モルシーナはクスっと笑ってから、口を開く。


「龍神ウーデローネは大地に宿ります。大陸の礎を作ったあとは、長い眠りについているようです。貴族院には、その象徴たる不老不死の龍樹がありました」

「てことは龍神ウーデローネを中心に、龍神メテロノーレは一周しているのでしょう。その一周を、わたしたちは一日と呼んでいるのですね」


しかし、わたしのこの解釈だと天動説だ。この世界では天文学は進んでいるのだろうか。まだ文明レベルもよく分かっていない。スライムトイレは2011年でも通用したと思うけど、ウォシュレットはなかった。このお屋敷のトイレにないなら、どこのご家庭にもないと思われる。とにかくこの世界の常識が、龍王書記に基づいていることはよく分かった。
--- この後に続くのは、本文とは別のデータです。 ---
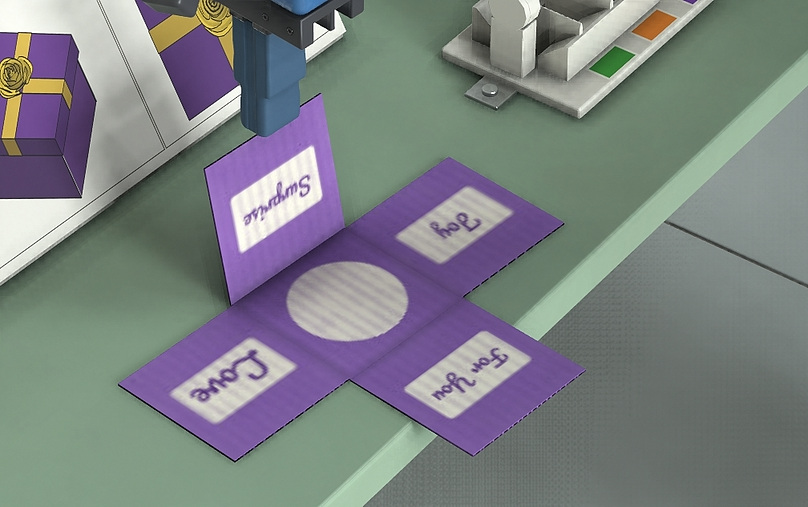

「龍王書記はどこで読めるのでしょうか。読んでみたいです」

「ウラフリータ様、龍王書記は貴族院の図書室に写本がありました。しかし、昨日も申し上げましたが、竜結びの儀式があるまでは、本を読んではいけませんよ」

「分かっています」


それから、これから始まる英才教育とは具体的に何をするのか聞いたり、ノースアロライナの風土について教えてもらった。
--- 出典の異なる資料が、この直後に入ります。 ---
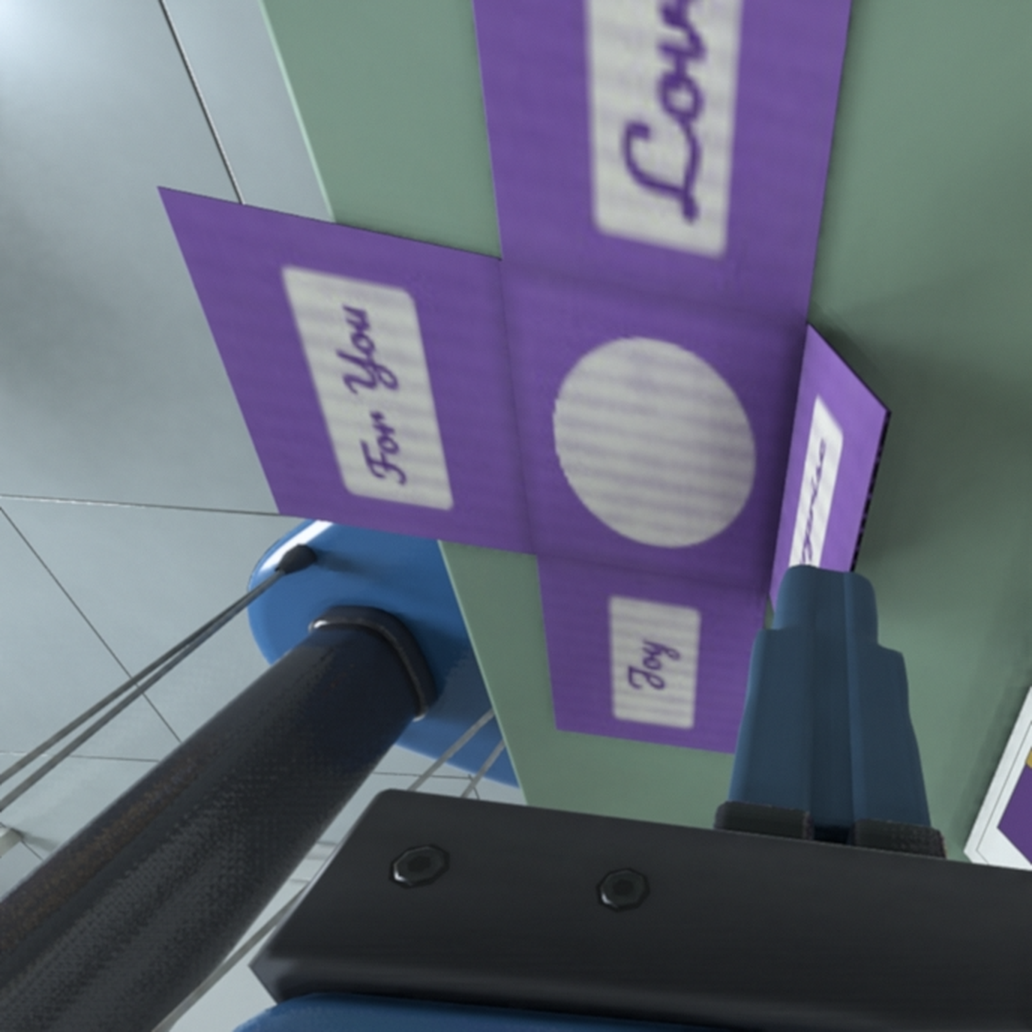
龍神メテロノーレが昇る方角に、ローマ海洋が広がり、龍神メテロノーレが沈む方角には、サコスローラ山脈が連なる。豊なアロイド平野に流れる広大なサクラス川を中心に、ノースアロライナの人々は暮らしている。


寒くなると雪が降る。その雪解け水がアロイド平野を豊かにし、豊穣をもたらしてくれる。
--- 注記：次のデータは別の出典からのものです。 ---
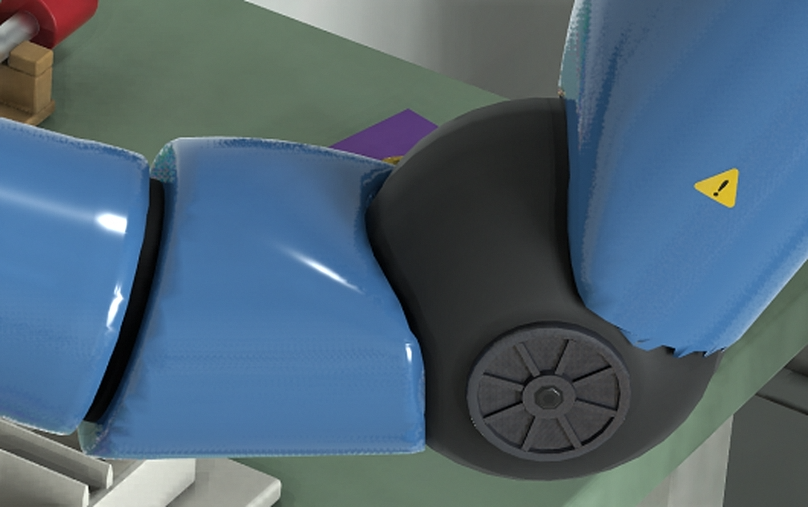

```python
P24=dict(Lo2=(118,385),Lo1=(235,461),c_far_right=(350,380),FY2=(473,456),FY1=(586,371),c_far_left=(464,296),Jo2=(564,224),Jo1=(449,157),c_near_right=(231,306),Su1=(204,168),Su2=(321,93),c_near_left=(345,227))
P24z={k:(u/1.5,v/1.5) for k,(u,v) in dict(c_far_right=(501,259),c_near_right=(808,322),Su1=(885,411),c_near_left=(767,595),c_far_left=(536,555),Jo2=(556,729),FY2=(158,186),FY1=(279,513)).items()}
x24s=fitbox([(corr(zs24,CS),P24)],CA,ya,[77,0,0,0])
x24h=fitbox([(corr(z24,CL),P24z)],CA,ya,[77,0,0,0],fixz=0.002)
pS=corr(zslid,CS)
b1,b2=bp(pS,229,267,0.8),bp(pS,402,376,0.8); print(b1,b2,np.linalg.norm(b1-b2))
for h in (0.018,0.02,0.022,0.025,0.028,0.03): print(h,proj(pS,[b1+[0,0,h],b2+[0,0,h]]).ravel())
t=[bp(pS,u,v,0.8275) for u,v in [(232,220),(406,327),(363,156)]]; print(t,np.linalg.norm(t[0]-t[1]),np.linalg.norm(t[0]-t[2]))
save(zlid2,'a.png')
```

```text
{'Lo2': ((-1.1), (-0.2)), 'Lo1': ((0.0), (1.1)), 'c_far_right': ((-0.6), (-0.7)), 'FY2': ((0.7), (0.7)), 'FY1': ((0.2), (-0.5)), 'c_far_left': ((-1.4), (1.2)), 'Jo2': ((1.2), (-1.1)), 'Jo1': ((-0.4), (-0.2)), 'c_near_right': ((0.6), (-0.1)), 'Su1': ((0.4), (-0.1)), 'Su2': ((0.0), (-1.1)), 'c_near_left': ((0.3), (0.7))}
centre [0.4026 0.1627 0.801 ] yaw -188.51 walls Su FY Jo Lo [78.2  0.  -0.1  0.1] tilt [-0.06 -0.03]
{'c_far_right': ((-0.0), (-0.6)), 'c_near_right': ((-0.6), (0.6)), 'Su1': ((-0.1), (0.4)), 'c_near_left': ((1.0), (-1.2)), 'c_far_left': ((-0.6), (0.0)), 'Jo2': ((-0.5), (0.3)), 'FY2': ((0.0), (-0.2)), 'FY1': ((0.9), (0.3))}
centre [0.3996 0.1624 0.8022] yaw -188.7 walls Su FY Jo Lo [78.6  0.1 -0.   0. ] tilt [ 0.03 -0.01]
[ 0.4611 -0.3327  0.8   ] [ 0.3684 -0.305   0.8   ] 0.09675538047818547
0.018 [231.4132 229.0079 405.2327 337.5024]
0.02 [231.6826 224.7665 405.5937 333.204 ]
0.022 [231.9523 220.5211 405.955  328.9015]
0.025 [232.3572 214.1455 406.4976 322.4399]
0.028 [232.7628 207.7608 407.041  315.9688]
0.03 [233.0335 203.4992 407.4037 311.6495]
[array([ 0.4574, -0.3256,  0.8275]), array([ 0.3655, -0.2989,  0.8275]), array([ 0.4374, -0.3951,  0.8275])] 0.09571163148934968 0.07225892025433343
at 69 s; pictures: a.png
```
研究者気質の領民性であり、工作や実験が大好きらしい。ウラフリータも船の模型を飾っていた。ノースアロライナで生まれ育ったからには、オタク気質になるのだろう。かくいう私も小説オタクではある。領民とは性格が合いそうだ。


脱衣所に着くと、魔力で汚れた寝間着を脱がされる。お風呂用の薄い肌着に着替える。着衣したままお風呂に入るのは気が進まないけど、これがこの世界の常識なのだから仕方がない。


浴室は、大衆浴場くらい広い。浴槽から湯気が立っているのが見える。お風呂を見て心躍るかと思ったのだけど、なぜか悪寒が走る。よく分からない気持ちの悪さだ。


「どうされました?」

「いや……」


入口で立ち止まっていると、モルシーナに声をかけられる。自分でも、どうして足が動かないのかよく分からない。どうされましたかと聞かれても、答えられない。


「なんでもないわ」


気丈に振舞い、足を踏み出す。湯に近づくにつれ、吐き気がする。脳やら、脊椎やら、身体やら、何から何までわたしに最大の警報を鳴らす。全身が必死になってわたしに危険を伝えてくる。

 

なにが?


そう思った瞬間、フラッシュバックする。身体がどこかへ溶けだすような、あの感覚。死ぬ瞬間、もしくは死んだあとの、臨死の体験。ウラフリータの幼い身体は必死にわたしに危険を伝えてくれる。


「っう」


気持ちが悪い。わたしは、その場でしゃがむ。


「ウラフリータ様!」


モルシーナが駆け寄って、わたしの側に寄り添う。他の側仕えに指示を出しながら、わたしの背中をさすってくれる。アルナシームさんから預かっている、魔力の排出を促す薬を持ってくるように指示している。

 

違うよ。


「モルシーナ、浴室から出ましょう」


わたしは吐きそうなのをこらえて、モルシーナに伝える。